M'luru: Moscheni gallery to be inaugurated at Aloyseum

Mangaluru: Moscheni gallery to be inaugurated at Aloyseum

The relocated museum in St Aloysius college, Aloyseum. (DH Photo)

On the occasion of the inauguration of the new location of St Aloysius College museum (Aloyseum), a new gallery dedicated to Br Moscheni (who had painted SAC Chapel paintings) will be inaugurated at 9 am on February 13.

Alberto Pessani, who is a renowned painter from Milan and Antonio Lamera from Stezzano, the home town of Moscheni, who is the custodian of the paintings and sketches of the Moscheni will inaugurate the Gallery. SilvanaRizzi, the grandniece of Antonio Moscheni and Roberta Nepoti will be present.

The gallery will have the self-portrait of Antonio Moscheni, sketches done by him during his studies and pictures of the churches painted by him in India.

About Antonio Moscheni

Br Antonio Moscheni was born in a village called Stezzano near Bergamo in Italy on January 17, 1854.
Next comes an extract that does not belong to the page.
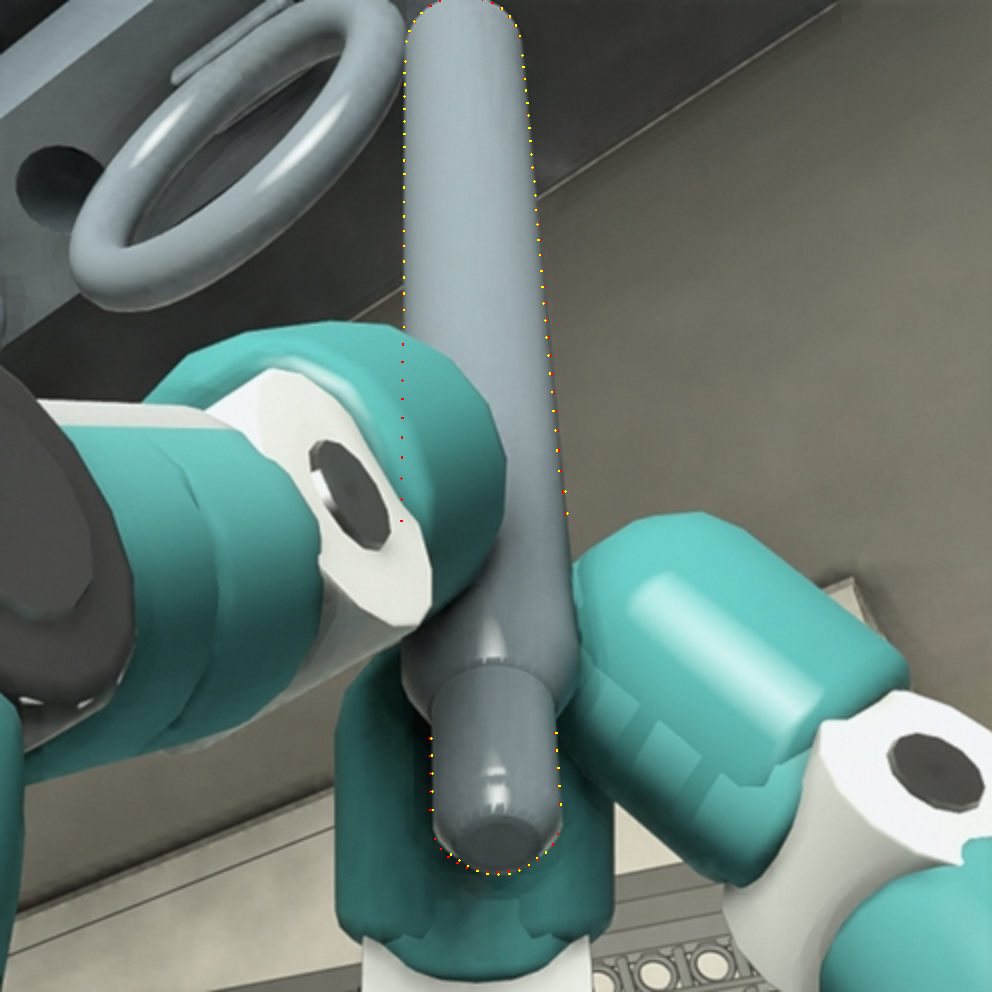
His artistic talents were discovered early and he was sent to the famed Academia Carrara in Bergamo. He studied under able masters and soon acquired considerable proficiency in the art of painting.
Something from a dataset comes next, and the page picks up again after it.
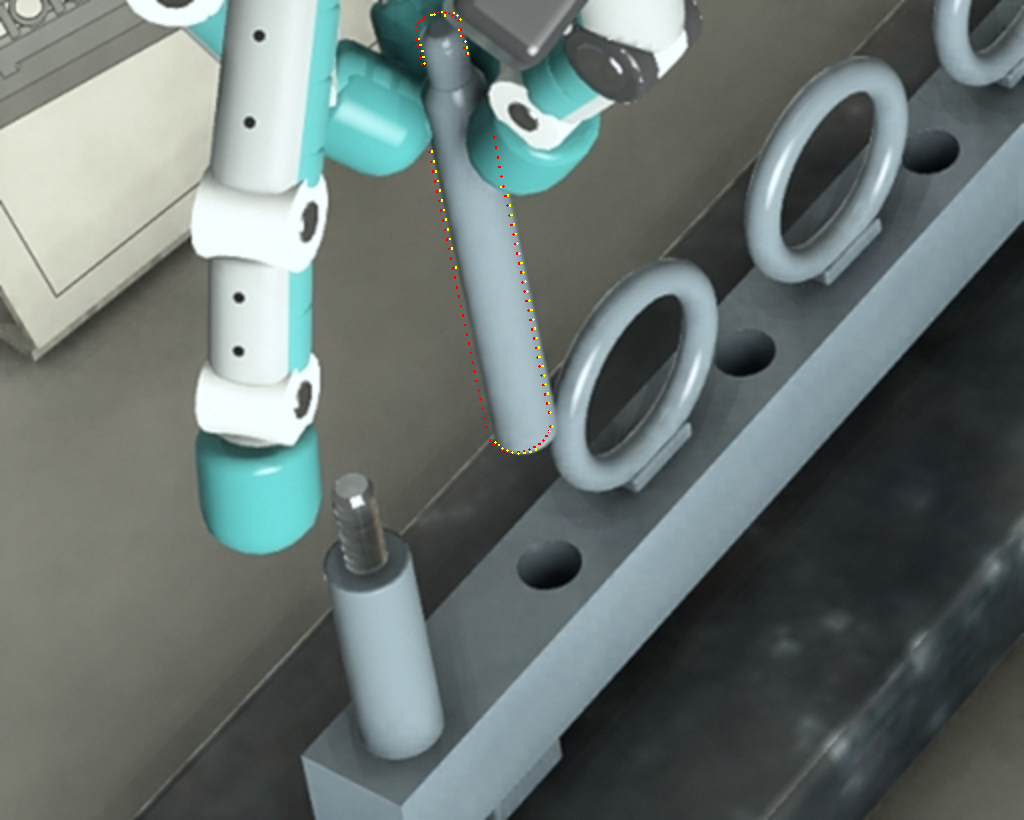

He then went to Rome to study the masterpieces of the Vatican. Fresco painting became his passion. In 1889 Antonio renounced the prospects of a brilliant career and became religious in the Society of Jesus (Jesuits). But his religious superiors did not wish his talent to be buried.

They ordered him to paint several churches in his native place as also in Albania and Yugoslavia. They then sent him in 1898 to Mangaluru to paint the Chapel of St Aloysius College. It took him a little over two years to cover the walls and ceiling of the Chapel with frescos and oil paintings. Later he painted the church of St Joseph’s Seminary, the church of Most Holy Saviour, Agrar near Bantwal and the Holy Name Cathedral in Bombay.
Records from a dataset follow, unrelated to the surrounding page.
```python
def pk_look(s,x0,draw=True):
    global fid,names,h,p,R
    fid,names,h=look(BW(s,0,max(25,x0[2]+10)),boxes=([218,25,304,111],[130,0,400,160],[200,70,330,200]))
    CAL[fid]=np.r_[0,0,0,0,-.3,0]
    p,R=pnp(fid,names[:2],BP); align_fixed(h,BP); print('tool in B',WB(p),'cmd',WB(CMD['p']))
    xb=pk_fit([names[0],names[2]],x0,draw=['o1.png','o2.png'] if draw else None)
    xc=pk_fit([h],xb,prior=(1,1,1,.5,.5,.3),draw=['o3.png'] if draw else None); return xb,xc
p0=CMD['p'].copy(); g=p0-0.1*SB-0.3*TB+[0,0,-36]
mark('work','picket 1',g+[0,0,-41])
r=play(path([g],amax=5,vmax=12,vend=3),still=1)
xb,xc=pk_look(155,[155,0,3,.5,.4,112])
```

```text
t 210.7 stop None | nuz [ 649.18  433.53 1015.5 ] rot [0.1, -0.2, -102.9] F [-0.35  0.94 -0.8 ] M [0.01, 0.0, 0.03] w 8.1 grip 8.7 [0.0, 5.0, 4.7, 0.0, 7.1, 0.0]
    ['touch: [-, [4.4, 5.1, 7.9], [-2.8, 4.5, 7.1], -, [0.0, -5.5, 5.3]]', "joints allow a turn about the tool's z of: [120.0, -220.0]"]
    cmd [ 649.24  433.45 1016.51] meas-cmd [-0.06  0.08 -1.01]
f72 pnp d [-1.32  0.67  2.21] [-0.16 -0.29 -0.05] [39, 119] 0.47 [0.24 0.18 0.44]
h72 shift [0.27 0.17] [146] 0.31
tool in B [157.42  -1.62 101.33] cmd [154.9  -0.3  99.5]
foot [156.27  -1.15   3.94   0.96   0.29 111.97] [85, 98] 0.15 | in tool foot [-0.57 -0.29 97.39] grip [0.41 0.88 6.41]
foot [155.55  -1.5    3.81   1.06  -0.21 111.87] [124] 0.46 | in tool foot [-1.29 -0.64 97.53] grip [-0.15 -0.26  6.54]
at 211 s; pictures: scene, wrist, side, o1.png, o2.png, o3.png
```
On November 15, 1905, as he was painting a church, Santa Cruz Basilica in Kochi he fell sick and breathed his last. He was buried in the Christian cemetery in Kochi.

St Aloysius College chapel, however, is the only one which is fully covered by his paintings. The paintings are a treasure not only of the College but are a national treasure of India. The paintings have become world-renowned, drawing visitors in large numbers from all over the world, said Dr. Melwyn Pinto, media co-ordinator of St Aloysius College.